An `agentSchema` for a conversational agent: open shapes for messages, and per-tool definitions for `web_search` and `read_file`:

```typescript
import { init } from '@prefactor/core';
import { PrefactorLangChain } from '@prefactor/langchain';

const openObject = {
  type: 'object',
  additionalProperties: true,
} as const;

const agentSchema = {
  span_schemas: {
    user_message: openObject,
    assistant_message: openObject,
    web_search: {
      type: 'object',
      properties: {
        query: { type: 'string' },
        max_results: { type: 'number' },
      },
      required: ['query'],
      additionalProperties: false,
    },
    read_file: {
      type: 'object',
      properties: {
        path: { type: 'string' },
      },
      required: ['path'],
      additionalProperties: false,
    },
  },
  span_result_schemas: {
    user_message: openObject,
    assistant_message: {
      type: 'object',
      properties: {
        content: { type: 'string' },
      },
      required: ['content'],
      additionalProperties: true,
    },
    web_search: {
      type: 'object',
      properties: {
        results: { type: 'array' },
      },
      required: ['results'],
      additionalProperties: true,
    },
    read_file: {
      type: 'object',
      properties: {
        contents: { type: 'string' },
      },
      required: ['contents'],
      additionalProperties: false,
    },
  },
};

const prefactor = init({
  provider: new PrefactorLangChain(),
  httpConfig: {
    apiUrl: process.env.PREFACTOR_API_URL!,
    apiToken: process.env.PREFACTOR_API_TOKEN!,
    agentIdentifier: '1.0.0',
    agentSchema,
  },
});
```

## Python example

The Python SDK follows the same schema model. Pass your schema as `agent_schema` in the client config:

```python
import os
from prefactor_core import PrefactorCoreClient, PrefactorCoreConfig
from prefactor_http import HttpClientConfig

OPEN_OBJECT = {"type": "object", "additionalProperties": True}

agent_schema = {
    "span_schemas": {
        "user_message": OPEN_OBJECT,
        "assistant_message": OPEN_OBJECT,
        "web_search": {
            "type": "object",
            "properties": {
                "query": {"type": "string"},
                "max_results": {"type": "number"},
            },
            "required": ["query"],
            "additionalProperties": False,
        },
        "read_file": {
            "type": "object",
            "properties": {
                "path": {"type": "string"},
            },
            "required": ["path"],
            "additionalProperties": False,
        },
    },
    "span_result_schemas": {
        "user_message": OPEN_OBJECT,
        "assistant_message": {
            "type": "object",
            "properties": {
                "content": {"type": "string"},
            },
            "required": ["content"],
            "additionalProperties": True,
        },
        "web_search": {
            "type": "object",
            "properties": {
                "results": {"type": "array"},
            },
            "required": ["results"],
            "additionalProperties": True,
        },
        "read_file": {
            "type": "object",
            "properties": {
                "contents": {"type": "string"},
            },
            "required": ["contents"],
            "additionalProperties": False,
        },
    },
}

config = PrefactorCoreConfig(
    http_config=HttpClientConfig(
        api_url="https://app.prefactorai.com",
        api_token=os.environ["PREFACTOR_API_TOKEN"],
        agent_schema=agent_schema,
    )
)

client = PrefactorCoreClient(config)
await client.initialize()
```

See the [Python SDK reference](/sdks/python-sdk/api/core) for the exact parameter names.

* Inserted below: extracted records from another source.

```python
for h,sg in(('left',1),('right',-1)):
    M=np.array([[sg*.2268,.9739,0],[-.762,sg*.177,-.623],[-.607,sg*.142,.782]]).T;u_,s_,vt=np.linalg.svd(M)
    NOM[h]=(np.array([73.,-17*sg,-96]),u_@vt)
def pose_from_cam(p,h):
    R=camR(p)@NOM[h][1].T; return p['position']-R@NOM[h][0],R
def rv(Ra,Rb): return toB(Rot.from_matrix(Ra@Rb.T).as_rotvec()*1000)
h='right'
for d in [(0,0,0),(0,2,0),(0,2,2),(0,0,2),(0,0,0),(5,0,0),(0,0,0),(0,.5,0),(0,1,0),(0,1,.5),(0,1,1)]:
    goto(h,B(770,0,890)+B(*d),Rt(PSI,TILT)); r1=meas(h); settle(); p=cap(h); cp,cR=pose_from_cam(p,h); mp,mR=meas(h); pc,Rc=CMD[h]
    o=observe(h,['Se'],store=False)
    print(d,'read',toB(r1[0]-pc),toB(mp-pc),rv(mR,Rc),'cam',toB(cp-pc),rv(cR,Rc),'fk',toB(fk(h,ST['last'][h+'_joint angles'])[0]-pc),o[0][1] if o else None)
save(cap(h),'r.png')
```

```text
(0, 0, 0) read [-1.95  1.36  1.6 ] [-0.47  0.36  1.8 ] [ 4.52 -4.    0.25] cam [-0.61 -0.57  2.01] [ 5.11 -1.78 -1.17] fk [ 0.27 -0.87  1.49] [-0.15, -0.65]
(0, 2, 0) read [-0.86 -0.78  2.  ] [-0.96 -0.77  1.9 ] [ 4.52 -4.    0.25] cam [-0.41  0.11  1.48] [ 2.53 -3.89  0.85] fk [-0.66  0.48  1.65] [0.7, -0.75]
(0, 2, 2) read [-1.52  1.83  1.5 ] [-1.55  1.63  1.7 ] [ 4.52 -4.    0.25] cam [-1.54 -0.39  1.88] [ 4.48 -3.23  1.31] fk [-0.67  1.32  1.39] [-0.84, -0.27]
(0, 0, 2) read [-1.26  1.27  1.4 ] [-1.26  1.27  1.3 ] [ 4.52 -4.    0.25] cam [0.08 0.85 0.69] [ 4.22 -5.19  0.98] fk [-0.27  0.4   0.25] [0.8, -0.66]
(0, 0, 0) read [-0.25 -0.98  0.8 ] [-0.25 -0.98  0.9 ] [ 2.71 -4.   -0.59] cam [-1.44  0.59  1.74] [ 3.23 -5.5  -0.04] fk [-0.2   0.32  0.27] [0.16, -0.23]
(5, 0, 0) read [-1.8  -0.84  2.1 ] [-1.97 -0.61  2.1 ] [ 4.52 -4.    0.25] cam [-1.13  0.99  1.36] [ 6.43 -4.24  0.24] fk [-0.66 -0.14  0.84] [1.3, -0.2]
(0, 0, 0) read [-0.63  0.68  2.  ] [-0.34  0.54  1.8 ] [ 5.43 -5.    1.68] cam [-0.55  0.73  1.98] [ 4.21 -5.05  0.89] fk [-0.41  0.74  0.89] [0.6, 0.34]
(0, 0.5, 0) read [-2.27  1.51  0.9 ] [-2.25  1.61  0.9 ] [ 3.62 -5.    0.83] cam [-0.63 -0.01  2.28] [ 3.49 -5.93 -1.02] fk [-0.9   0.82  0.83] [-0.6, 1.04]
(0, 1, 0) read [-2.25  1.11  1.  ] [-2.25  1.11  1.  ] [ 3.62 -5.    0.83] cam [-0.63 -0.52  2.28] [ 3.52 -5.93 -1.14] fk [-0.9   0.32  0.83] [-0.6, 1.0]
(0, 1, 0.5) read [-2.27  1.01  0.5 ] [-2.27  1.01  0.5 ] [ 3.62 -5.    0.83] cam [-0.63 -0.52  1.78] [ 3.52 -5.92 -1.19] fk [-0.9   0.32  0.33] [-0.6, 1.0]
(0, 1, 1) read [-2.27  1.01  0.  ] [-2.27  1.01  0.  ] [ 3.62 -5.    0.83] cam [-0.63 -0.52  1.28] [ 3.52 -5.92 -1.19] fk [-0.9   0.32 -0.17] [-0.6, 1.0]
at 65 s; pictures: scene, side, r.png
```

## Activity schema in the web app

The schema you register from the SDK appears in the **Activity schema** tab of the agent in the Prefactor web app. The span type identifiers you define (for example `user_message`, `assistant_message`, `web_search`) correspond to the span types shown there. See the [Agent › Activity schema tab](/admin-ui/agent/activity-schemas) to view deployed schemas and their validation status.